The same goes for concerns about free choice. It is, of course, notoriously controversial whether or not humans have free choice, and not just the illusion of that; but if we need to believe that our lovers freely choose their ongoing commitment to us, then it is hard to know what could ground that belief other than certain behavioural indicators that are suggestive of this, eg their apparent willingness to break the commitment when we upset or disappoint them. There is no reason why such behavioural mimicry needs to be out of bounds for robots. Elsewhere, I have defended this view of human-robot relations under the label 『ethical behaviourism』, which is a position that holds that the ultimate epistemic grounding for our beliefs about the value of relationships lies in the detectable behavioural and functional patterns of our partners, not in some deeper metaphysical truths about their existence.

這樣的擔憂同時適用於自由選擇。當然,人類的自由選擇是否只是錯覺還飽受爭議。但如果要相信我們的愛人是基於自由意志自然而然地愛上我們,那除了某些能給出暗示的特定行為(如我們沮喪或對其失望時,他們明確地想要毀壞承諾),我們再無根據。同理,我們也沒有理由來懷疑模仿這些行為是超出機器人能力範圍的。此外,從「道德行為主義」這一點來看,我也堅決捍衛人機戀。「道德行為主義」者認為:人際關係的價值是基於另一半可觀察的行為及功能模式,而非基於在關於他們存在性的一些更深層的形而上真理。

notorious / n???t??ri?s/ adj. famousor well known for something bad臭名昭著的

Ethical behaviourism is a bitter pill for some. Even though he expresses the view well, Hauskeller, to take just one example, ultimately disagrees with it when it comes to human-robot relationships. He argues that the reason why behavioural patterns are enough to convince us that our human partners are in love with us is because we have no reason to doubt the sincerity of those behaviours.
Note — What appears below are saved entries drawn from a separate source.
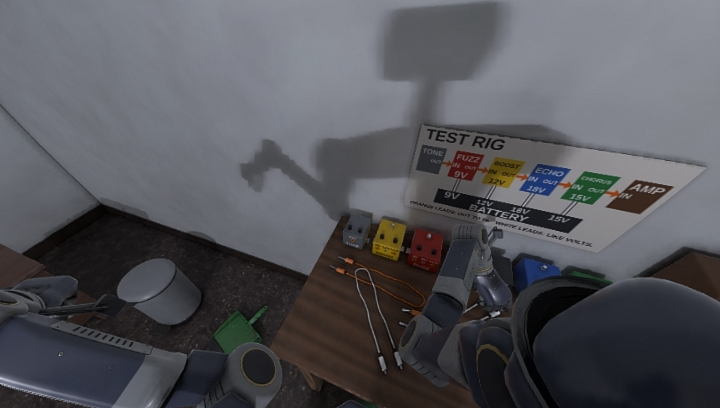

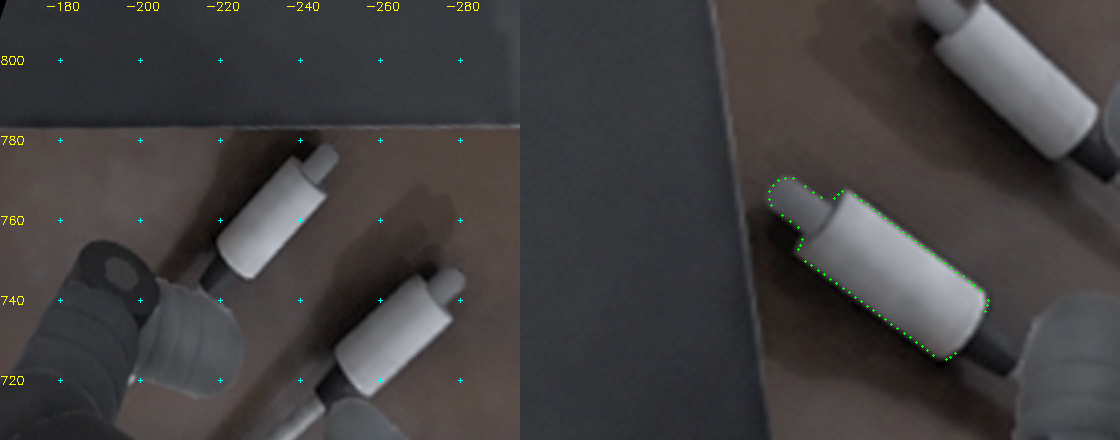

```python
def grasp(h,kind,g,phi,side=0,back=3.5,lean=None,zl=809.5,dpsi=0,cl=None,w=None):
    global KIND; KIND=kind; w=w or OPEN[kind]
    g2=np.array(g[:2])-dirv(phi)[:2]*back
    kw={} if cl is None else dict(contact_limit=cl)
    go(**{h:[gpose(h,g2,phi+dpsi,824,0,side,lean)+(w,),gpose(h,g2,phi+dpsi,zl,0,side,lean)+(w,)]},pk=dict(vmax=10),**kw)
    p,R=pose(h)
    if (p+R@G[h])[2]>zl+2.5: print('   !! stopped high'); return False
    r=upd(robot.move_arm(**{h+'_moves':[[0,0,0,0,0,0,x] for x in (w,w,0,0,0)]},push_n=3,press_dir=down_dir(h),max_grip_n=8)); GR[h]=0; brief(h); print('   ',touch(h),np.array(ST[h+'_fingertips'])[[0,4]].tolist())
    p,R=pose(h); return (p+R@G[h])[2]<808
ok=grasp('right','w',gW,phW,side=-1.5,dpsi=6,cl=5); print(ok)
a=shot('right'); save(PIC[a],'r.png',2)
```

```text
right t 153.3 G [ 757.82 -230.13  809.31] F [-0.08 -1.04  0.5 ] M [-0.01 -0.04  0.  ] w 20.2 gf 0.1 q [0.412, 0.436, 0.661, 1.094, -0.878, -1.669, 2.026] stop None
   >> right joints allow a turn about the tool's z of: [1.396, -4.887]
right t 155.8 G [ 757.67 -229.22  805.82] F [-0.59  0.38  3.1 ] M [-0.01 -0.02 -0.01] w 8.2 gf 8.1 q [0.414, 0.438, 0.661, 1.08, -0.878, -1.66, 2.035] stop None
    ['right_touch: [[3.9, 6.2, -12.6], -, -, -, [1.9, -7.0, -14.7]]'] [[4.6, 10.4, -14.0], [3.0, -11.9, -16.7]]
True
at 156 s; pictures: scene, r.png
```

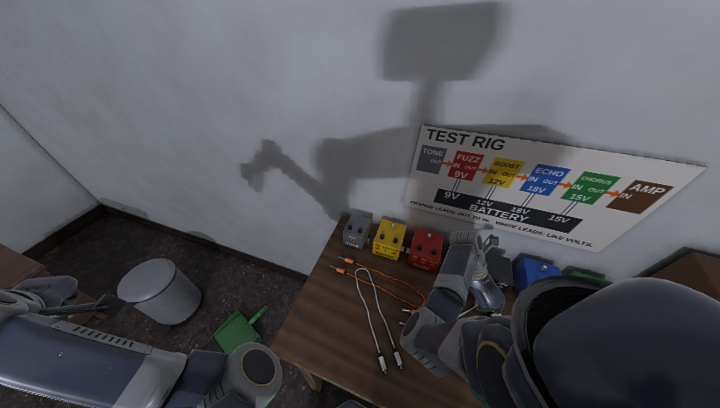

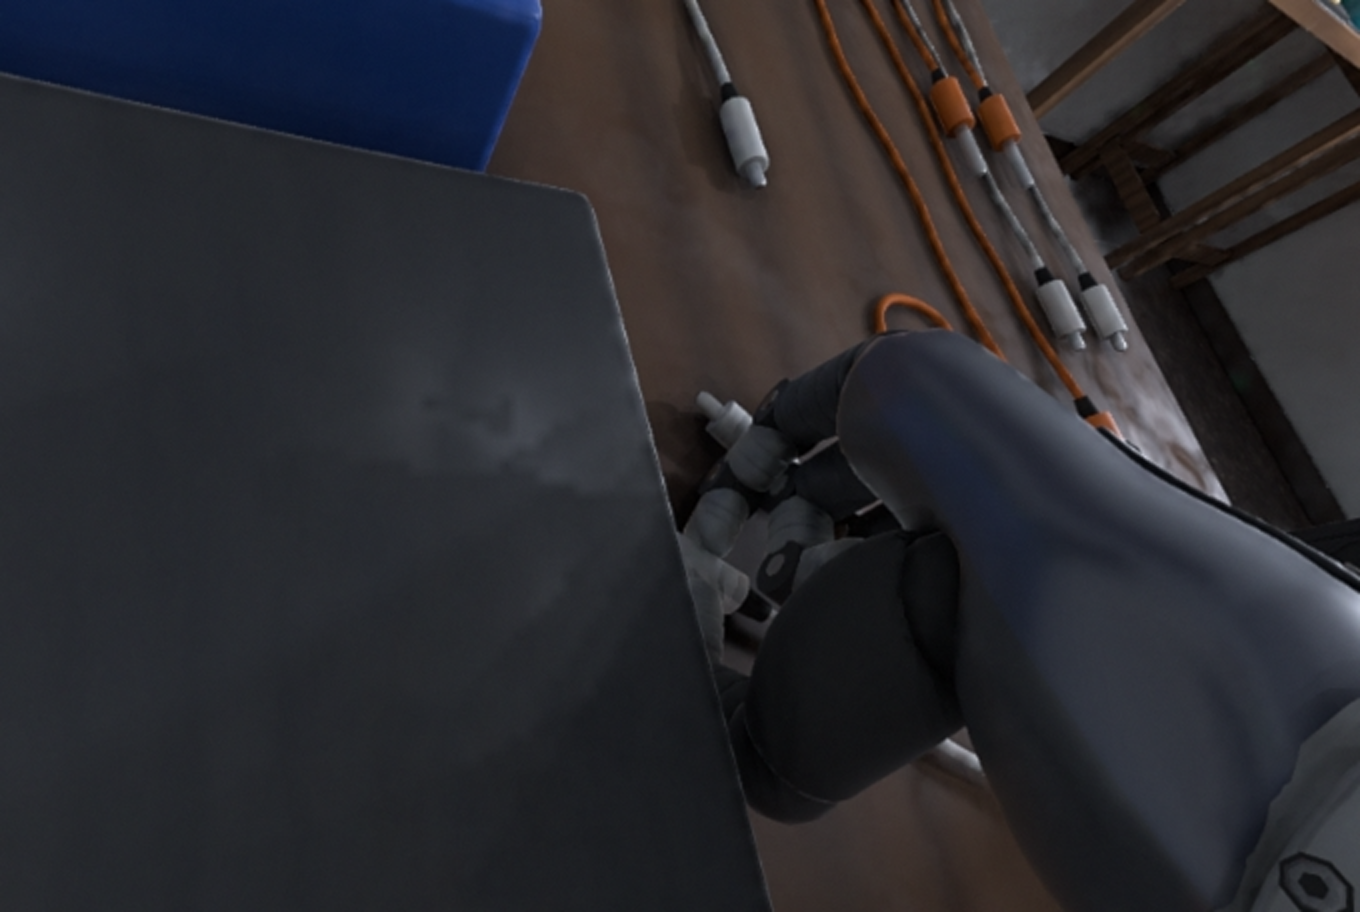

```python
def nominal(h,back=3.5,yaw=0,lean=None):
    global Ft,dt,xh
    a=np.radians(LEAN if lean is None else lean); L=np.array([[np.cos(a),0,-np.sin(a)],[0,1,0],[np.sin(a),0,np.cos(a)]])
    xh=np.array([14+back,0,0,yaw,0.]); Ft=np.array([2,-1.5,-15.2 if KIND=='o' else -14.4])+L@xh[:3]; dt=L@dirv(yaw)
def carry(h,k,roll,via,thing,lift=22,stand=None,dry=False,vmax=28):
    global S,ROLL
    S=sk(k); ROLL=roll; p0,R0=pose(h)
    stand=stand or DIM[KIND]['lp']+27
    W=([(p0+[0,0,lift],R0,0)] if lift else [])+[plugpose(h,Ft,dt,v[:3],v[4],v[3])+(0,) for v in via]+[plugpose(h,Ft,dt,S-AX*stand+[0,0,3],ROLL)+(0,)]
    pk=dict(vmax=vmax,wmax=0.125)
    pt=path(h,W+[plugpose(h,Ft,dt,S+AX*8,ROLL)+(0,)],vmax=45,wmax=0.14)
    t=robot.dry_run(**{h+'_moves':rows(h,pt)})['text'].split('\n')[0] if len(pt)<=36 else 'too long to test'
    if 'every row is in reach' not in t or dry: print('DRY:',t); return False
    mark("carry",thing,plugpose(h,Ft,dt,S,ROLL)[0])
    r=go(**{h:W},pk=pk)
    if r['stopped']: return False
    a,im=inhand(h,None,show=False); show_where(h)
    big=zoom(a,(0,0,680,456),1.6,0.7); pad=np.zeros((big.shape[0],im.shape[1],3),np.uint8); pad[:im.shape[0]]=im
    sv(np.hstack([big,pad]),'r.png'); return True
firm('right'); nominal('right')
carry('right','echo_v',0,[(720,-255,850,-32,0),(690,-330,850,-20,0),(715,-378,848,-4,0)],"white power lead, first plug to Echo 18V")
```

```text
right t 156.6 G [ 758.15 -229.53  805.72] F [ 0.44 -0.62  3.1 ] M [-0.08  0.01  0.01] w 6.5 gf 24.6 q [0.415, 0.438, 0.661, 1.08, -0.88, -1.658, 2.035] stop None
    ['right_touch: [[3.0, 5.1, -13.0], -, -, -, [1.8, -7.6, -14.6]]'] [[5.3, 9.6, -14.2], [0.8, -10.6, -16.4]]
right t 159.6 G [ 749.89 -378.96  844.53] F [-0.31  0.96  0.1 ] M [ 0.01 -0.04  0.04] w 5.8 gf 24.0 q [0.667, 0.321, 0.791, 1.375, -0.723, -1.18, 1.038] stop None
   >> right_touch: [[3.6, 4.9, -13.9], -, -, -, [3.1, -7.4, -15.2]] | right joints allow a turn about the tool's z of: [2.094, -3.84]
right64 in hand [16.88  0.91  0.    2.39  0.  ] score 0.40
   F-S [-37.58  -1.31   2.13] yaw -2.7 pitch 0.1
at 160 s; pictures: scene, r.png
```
The problem with robots is that we do have such reasons:

道德行為主義對一些人來便是一種困擾了。例如Hauskeller,即便他很好地表述了上述想法,但他最終仍反對人機戀。他認為,行為模式之所以能讓我們相信,我們的另一半確實與我們墜入愛河,是因為我們沒有理由懷疑人類行為是否真誠。但是,機器人的問題在於,我們確實有充分理由去質疑它們的真實性:

As long as we have an alternative explanation for why the robot behaves that way (namely, that it has been designed and programmed to do so), we have no good reason to believe that its actions are expressive of anything at all.

只要我們能夠用另一種方式解釋機器人的行為模式(即它的設計及方案要求如此),我們便無法相信機器人的行為能自如地表達任意想法。
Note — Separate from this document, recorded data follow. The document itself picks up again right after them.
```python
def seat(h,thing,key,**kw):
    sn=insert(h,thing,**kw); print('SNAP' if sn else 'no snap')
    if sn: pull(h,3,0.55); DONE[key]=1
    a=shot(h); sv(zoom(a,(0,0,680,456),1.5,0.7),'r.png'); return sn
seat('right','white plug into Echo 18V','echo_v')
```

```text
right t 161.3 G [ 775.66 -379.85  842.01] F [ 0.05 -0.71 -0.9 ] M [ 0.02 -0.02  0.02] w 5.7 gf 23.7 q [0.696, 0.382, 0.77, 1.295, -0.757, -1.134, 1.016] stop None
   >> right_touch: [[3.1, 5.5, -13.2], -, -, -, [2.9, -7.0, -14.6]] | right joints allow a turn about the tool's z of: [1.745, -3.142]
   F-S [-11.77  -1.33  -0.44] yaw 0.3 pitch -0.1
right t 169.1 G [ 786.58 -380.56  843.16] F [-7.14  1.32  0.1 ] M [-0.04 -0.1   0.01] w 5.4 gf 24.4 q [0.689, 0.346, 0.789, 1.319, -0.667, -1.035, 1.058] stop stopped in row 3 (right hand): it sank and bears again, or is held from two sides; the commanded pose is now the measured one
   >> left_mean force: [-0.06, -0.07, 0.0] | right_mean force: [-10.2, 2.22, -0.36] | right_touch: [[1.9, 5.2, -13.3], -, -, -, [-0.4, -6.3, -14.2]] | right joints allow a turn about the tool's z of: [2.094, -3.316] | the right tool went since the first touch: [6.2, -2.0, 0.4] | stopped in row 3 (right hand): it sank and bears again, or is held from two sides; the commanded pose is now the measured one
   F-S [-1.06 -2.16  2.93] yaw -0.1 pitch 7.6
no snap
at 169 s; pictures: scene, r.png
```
Put differently: (i) because the robot has a different developmental origin to a human lover and/or (ii) because it is ultimately programmed (and controlled) by others, who might have ulterior motives, there is no reason to think that you are in a meaningful relationship with it.

換句話說,(1)由於機器人與人類的發展起源不同,且/或(2)機器人最終是由他人預設或控制的,設計者可能利用機器人別有所圖。因此,人機戀是毫無意義的。

But (i) is difficult to justify in this context. Unless you think that biological tissue is magic, or you are a firm believer in mind-body dualism, there is little reason to doubt that a robot that is behaviourally and functionally equivalent to a human cannot sustain a meaningful relationship. There is, after all, every reason to suspect that we are programmed, by evolution and culture, to develop loving attachments to one another. It might be difficult to reverse-engineer our programming, but this is increasingly true of robots too, particularly when they are programmed with learning rules that help them to develop their own responses to the world.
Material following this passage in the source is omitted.